The Only Way to Go is Up

At the Luminary, I admit it, there are certain things we don’t cover very well. Take last Valentine’s Day for instance. We blew it. There wasn’t even a mention of the event in your local paper.
We also do a poor job of covering high school sports (Grigs still offers the best professional sports insights in the business, though). There are other topics, I’m sure, that we miss regularly, but there is one occasion that I assure you we will never forget to cover – at least as long as I am publisher — and that is the events of September 11, 2001.
On the day of the attacks, I called my parents, who were sitting on their balcony at The Admiralty condominium complex at Monmouth Beach, NJ. From their sixth floor perch, they could see everything unfold. They watched calmly, but in shock, as the smoke billowed across New York Harbor and the Air Force provided air cover. They were probably wondering if they were witnessing the end of the world. I remember my mother asking in frustration, “why would anyone do something like this?”
I had left New York City only two months before the attack and didn’t really know how to handle the situation. I had lived about ten blocks from the World Trade Center before moving to Kansas City. And even though almost everyone I knew who worked in the World Trade Center had survived (although my hometown of Middletown lost more people in the attacks than any other single city), it felt like I should be doing something. Those emotions actually led to me leaving the profession of journalism for a while. I didn’t see “the story” in my beat anymore. Nothing seemed important.
Today, I still feel occasional bouts of fury whenever I think about the loss of the Towers, the deaths of those inside, and the ensuing attack on the Pentagon (which local resident David Rainey survived, a story featured in earlier editions of the Luminary). Those incredible little bastards that did this.
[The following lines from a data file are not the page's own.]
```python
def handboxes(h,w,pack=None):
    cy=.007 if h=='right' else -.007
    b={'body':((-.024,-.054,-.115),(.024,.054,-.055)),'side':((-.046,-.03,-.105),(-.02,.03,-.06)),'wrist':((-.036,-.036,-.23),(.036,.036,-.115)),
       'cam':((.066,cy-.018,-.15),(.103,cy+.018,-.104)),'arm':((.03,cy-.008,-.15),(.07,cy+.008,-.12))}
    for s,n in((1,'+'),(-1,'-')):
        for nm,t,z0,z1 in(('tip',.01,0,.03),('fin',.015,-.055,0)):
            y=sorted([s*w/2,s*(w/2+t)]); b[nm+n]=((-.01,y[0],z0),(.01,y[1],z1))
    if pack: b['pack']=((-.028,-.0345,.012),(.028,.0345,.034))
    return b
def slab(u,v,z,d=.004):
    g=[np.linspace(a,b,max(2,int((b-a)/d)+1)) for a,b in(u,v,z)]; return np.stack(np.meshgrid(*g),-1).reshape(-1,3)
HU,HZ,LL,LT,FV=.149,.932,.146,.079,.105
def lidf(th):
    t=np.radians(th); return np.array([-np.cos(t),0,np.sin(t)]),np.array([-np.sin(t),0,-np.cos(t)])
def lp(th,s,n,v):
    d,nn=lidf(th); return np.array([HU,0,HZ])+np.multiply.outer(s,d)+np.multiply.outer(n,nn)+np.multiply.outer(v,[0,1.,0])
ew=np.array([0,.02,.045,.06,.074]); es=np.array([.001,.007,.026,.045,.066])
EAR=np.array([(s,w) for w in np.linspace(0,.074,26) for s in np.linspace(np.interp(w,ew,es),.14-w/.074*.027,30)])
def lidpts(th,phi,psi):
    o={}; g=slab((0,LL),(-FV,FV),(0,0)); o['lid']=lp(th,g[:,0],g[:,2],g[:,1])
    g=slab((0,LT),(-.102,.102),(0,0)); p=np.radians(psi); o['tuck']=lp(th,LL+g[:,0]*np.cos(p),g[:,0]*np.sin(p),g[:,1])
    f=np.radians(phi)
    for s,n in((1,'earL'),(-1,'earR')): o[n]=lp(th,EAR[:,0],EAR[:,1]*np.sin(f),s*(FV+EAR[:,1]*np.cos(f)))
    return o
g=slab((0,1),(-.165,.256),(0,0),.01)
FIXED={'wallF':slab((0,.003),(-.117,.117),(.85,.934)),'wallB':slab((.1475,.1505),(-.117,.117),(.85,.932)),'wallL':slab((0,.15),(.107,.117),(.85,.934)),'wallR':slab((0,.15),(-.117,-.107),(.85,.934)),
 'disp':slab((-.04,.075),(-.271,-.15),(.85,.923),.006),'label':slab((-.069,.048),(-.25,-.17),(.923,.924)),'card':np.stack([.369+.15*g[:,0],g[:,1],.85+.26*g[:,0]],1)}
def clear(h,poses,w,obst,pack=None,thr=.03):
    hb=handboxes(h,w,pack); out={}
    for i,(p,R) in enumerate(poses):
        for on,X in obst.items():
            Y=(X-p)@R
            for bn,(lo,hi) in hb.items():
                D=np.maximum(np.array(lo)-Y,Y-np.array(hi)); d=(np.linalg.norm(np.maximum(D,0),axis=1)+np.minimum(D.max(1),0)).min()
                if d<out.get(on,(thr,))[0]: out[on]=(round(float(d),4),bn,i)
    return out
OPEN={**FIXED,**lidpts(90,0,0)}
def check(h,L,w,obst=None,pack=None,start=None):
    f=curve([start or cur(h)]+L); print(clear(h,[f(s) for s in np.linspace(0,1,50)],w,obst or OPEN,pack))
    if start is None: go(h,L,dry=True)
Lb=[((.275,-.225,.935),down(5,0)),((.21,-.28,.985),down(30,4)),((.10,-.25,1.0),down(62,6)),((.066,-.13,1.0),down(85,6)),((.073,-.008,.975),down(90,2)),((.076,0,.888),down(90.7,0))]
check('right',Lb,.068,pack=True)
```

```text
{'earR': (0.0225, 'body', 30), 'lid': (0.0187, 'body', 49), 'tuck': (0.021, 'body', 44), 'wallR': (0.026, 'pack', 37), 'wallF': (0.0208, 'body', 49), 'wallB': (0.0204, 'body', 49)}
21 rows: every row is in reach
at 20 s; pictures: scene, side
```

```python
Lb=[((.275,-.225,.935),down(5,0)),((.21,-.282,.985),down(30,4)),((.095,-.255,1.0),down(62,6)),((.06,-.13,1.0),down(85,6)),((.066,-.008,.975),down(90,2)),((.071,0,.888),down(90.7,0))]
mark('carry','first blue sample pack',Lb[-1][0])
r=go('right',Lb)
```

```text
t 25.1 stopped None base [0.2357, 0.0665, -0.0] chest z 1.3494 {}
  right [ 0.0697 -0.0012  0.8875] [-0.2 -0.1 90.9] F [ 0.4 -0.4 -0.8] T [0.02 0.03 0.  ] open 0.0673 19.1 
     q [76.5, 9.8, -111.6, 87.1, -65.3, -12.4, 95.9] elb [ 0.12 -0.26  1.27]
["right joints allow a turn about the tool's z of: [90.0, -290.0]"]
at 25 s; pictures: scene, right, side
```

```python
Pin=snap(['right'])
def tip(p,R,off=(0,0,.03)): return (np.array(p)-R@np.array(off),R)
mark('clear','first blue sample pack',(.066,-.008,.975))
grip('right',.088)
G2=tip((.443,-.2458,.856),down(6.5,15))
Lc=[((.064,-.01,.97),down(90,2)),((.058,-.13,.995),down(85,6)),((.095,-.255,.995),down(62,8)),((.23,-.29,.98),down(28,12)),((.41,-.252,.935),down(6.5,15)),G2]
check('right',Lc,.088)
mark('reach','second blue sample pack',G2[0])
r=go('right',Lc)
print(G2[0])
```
I feel great frustration towards my government as well. For instance, when our president can’t complete a sentence during an interview on the subject, it really rankles me. When he calls a bunch of guys living in caves “masters of public relations,” it drives me nuts. When I listen to House Democrats saying that we’ve already lost the war, it makes me want to throw things.
Today’s front page features a collage of photos of Ground Zero that I took from my hotel suite at the Centennial Hilton on the night I proposed to my beloved wife Nancy. When we entered into the room, we just stood at the window and stared, saying nothing. That night, after I had asked for her hand, we looked over the site again. It wasn’t romantic or lovely - it was moving and powerful – and it didn’t signify anything specific for a young couple in love but it did represent one thing: the future.
There was no place to go but up.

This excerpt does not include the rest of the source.